15年後に軟式野球の加盟生徒数が5万人に落ち込む推算も

 10年前の2012年を見ると、加盟校数が8886校で加盟生徒数も26万1527人。ともに全競技の中で最も多く、合同部活動実施チーム数にしてもわずか122だ。10年のうちに生徒数が半減し、単独ではチームを編成できなくなった。

 軟式野球の加盟生徒数は、2009年の30万7053人をピークに下降線を辿り、18年には16万6800人に激減。スポーツ庁が19年に野村総合研究所に委託した部活動人口推計調査では、28年に約10万人、38年には約5万人、48年になるとおよそ2万人まで落ち込む推算だ。

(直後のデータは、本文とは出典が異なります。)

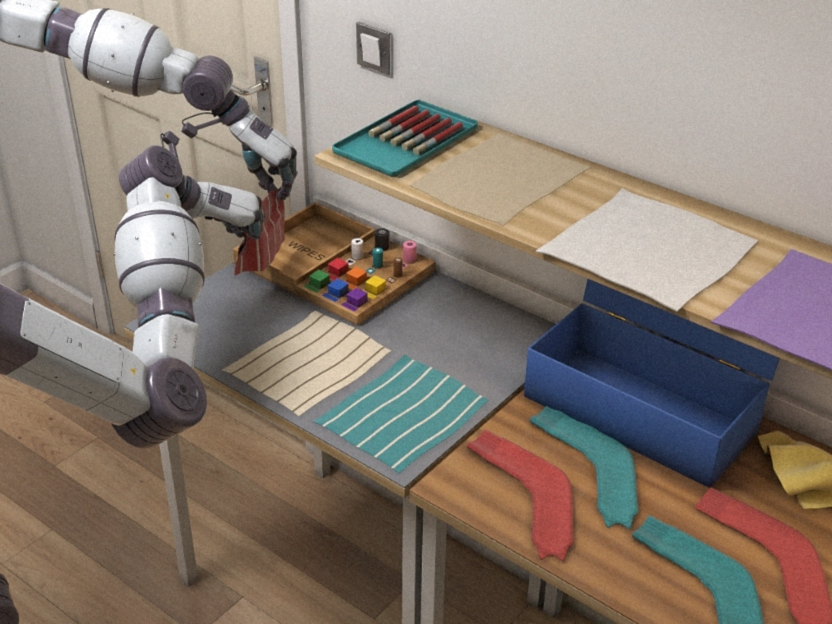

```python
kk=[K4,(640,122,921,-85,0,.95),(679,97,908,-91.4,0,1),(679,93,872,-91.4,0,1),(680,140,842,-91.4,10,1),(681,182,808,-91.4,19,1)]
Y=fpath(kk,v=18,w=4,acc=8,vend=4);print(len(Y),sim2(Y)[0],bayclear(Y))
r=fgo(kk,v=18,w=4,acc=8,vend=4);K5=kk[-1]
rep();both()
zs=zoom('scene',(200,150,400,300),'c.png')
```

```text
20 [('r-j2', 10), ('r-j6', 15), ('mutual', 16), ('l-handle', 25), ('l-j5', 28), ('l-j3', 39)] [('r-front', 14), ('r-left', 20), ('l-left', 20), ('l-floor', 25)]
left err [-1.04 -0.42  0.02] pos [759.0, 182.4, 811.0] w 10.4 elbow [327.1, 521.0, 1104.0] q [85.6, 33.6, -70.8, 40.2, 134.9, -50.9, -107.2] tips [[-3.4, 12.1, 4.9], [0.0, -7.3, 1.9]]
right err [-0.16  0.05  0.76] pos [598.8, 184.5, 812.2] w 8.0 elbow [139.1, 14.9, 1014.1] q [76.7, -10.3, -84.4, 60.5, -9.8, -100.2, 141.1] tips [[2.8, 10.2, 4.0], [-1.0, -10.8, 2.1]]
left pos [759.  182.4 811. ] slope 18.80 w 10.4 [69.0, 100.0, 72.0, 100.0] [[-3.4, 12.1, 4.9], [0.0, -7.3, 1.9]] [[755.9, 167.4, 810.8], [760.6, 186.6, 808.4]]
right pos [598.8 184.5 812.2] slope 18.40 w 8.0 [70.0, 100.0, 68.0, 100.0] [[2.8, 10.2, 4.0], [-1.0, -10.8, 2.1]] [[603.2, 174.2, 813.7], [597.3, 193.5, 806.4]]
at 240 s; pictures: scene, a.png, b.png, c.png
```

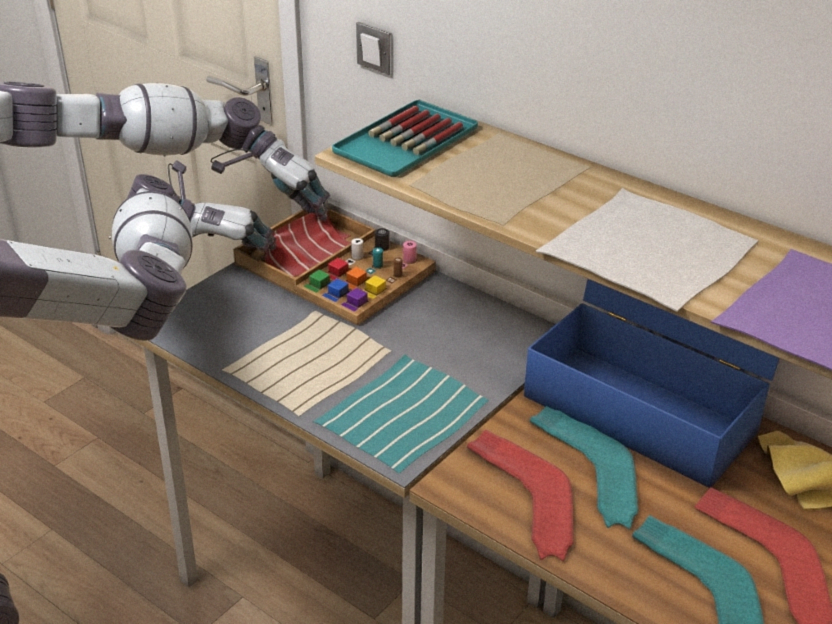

 少子化による運動部員数の減少は多くの競技に共通するが、軟式野球はほかにも要因があるのだろうか。

「野球はかつて、男の子なら誰でも親しんだ庶民のスポーツだったのに、今はものすごくお金のかかるセレブのスポーツになっています。家計への負担が大きいため、野球少年の多くが途中でやめてしまうような状況なんです」

 東京大学出身の3人目のプロ野球選手としてロッテに入団。現在、桜美林大学健康福祉学群で教鞭を執る小林至教授は、人気低迷の原因の1つに敷居の高さを挙げた。

 越谷市立大相模中学は昨秋、軟式野球の埼玉県新人大会を制した強豪だ。顧問の長瀬翼さんも「初期費用の道具代が高く、野球は金持ちのスポーツという印象が強くなったと思います」と小林教授と同じ見解を示しながら、「手軽にできるバドミントンや卓球の部員が増えたように、選択肢が広がったことも野球人口減少の要因ではないか」と分析する。

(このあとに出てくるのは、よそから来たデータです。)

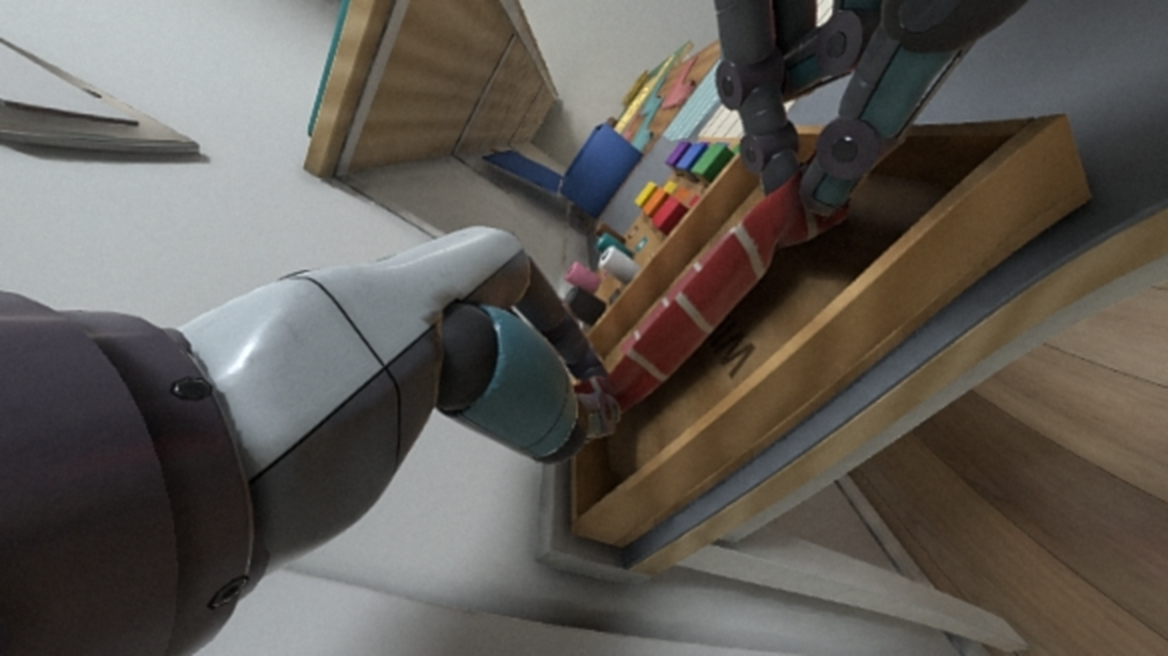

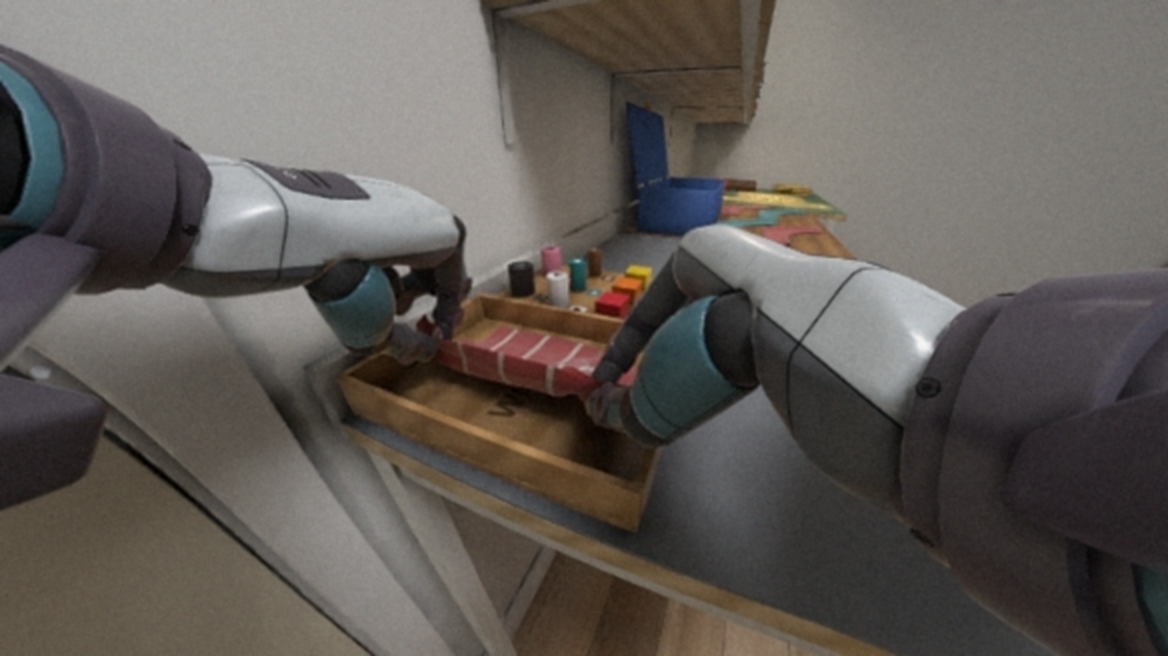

 中学生の軟式野球チーム、川口クラブのゼネラルマネジャー兼コーチで、埼玉県川口市立芝東中学軟式野球部監督の武田尚大さんは「子供たちのやりたいスポーツが多様化したこともありますが、公園でのキャッチボールが禁止されるなど、野球と触れ合う場所も機会も少なくなったことが大きい」と説明した。

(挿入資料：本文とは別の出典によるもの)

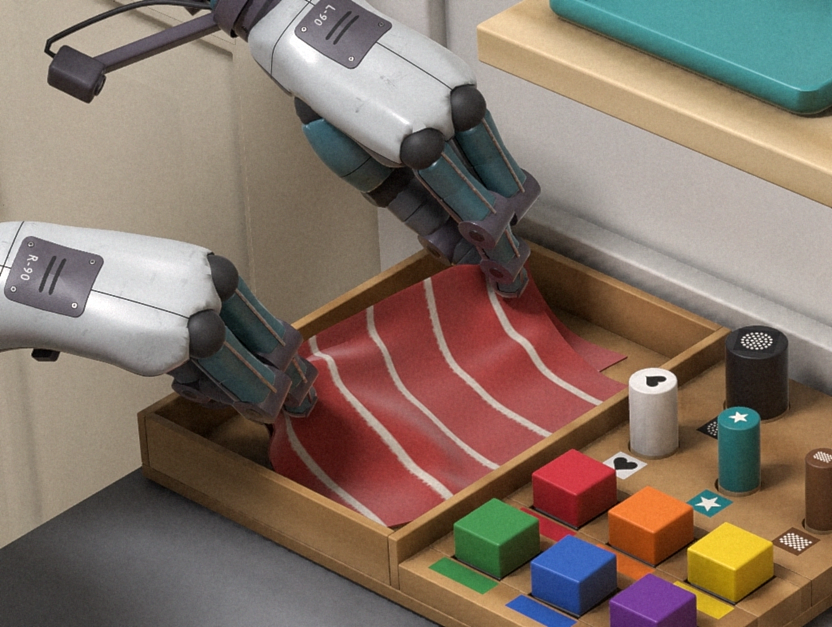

 埼玉県新人大会には32チームが出場し、うち6つが合同チームだった。3校で編成したチームも半分あり、「本庄東・本庄南・上里北」チームは隣接する本庄市と児玉郡上里町の連合体。県内で最も人口の多いさいたま市でも単独では出場できない学校があり、大谷中と大砂土中は合同チームを結成して出場している。